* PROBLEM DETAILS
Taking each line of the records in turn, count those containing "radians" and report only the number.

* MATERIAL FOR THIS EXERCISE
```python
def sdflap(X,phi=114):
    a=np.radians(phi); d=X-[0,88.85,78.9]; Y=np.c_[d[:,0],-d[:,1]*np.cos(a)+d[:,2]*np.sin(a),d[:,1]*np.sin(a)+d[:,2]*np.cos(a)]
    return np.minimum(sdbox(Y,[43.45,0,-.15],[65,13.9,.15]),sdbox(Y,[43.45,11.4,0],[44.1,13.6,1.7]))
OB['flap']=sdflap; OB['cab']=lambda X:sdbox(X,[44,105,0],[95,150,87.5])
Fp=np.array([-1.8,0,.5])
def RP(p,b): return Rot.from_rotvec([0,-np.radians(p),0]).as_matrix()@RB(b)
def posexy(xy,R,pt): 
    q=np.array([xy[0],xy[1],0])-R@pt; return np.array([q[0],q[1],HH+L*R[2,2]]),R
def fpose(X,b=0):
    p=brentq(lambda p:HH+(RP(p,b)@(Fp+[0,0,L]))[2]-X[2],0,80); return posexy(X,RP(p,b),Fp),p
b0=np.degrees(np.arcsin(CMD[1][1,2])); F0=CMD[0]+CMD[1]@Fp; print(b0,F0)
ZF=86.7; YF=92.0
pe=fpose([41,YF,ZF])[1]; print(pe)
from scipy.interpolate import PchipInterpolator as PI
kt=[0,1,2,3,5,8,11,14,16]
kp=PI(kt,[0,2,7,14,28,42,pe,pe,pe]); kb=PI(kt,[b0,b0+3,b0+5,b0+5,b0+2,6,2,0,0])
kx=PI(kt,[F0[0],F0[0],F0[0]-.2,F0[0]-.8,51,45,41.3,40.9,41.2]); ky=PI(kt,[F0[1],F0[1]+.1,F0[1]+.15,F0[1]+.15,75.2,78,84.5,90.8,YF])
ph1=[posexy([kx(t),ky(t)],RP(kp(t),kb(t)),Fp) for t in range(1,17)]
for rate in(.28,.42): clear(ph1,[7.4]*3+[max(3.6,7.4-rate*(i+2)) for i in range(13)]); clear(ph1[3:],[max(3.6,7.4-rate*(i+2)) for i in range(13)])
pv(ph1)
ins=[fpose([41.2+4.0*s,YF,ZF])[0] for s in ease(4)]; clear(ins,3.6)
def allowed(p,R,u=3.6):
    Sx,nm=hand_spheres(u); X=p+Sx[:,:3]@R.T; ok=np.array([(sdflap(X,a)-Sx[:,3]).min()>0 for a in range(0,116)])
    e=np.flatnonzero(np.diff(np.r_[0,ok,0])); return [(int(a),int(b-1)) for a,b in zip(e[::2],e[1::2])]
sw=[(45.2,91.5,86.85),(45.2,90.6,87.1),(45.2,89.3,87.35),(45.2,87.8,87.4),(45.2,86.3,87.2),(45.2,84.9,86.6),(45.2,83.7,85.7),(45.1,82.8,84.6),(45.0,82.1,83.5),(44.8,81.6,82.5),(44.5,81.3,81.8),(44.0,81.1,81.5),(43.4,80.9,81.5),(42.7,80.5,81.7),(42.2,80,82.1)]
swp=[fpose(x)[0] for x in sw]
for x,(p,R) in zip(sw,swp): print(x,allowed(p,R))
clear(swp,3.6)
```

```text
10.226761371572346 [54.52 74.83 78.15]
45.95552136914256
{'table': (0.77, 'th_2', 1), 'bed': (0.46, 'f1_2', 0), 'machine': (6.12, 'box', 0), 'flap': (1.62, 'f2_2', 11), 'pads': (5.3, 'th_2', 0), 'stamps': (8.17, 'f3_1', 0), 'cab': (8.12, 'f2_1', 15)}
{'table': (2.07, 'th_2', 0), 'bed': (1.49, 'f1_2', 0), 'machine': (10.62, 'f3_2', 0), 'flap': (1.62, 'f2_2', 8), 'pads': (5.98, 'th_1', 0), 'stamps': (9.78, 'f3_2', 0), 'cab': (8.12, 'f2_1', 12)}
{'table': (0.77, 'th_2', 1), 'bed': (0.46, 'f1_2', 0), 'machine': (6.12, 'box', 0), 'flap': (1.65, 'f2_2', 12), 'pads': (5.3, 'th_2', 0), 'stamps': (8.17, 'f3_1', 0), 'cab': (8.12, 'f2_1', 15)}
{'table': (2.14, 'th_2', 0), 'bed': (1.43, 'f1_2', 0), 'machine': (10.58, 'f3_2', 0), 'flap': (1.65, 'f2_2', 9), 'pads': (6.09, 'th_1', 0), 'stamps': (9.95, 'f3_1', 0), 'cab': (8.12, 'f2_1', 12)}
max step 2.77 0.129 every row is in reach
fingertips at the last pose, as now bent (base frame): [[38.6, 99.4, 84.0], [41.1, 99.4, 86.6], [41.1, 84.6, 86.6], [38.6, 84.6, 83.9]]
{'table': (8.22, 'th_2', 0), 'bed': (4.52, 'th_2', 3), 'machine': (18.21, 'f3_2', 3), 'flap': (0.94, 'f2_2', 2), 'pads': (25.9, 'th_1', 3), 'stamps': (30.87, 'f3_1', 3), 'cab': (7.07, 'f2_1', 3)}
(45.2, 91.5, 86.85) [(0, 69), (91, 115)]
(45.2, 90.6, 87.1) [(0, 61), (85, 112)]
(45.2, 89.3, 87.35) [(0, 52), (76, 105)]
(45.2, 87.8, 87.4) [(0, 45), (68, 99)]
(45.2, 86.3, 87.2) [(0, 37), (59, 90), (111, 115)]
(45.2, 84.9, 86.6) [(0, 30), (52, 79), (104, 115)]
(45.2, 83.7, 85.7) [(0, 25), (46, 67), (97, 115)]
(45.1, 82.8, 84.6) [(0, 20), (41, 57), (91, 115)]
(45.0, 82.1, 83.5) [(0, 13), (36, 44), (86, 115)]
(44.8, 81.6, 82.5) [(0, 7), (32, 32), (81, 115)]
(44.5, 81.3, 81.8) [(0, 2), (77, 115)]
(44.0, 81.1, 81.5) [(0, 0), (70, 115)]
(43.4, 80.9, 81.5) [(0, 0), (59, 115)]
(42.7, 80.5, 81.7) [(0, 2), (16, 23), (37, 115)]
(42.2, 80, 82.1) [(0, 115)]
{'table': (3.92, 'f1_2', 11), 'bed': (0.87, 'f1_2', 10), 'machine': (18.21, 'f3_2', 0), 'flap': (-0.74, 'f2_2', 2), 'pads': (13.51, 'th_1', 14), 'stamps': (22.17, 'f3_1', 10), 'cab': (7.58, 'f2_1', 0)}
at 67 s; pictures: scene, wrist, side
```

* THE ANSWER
2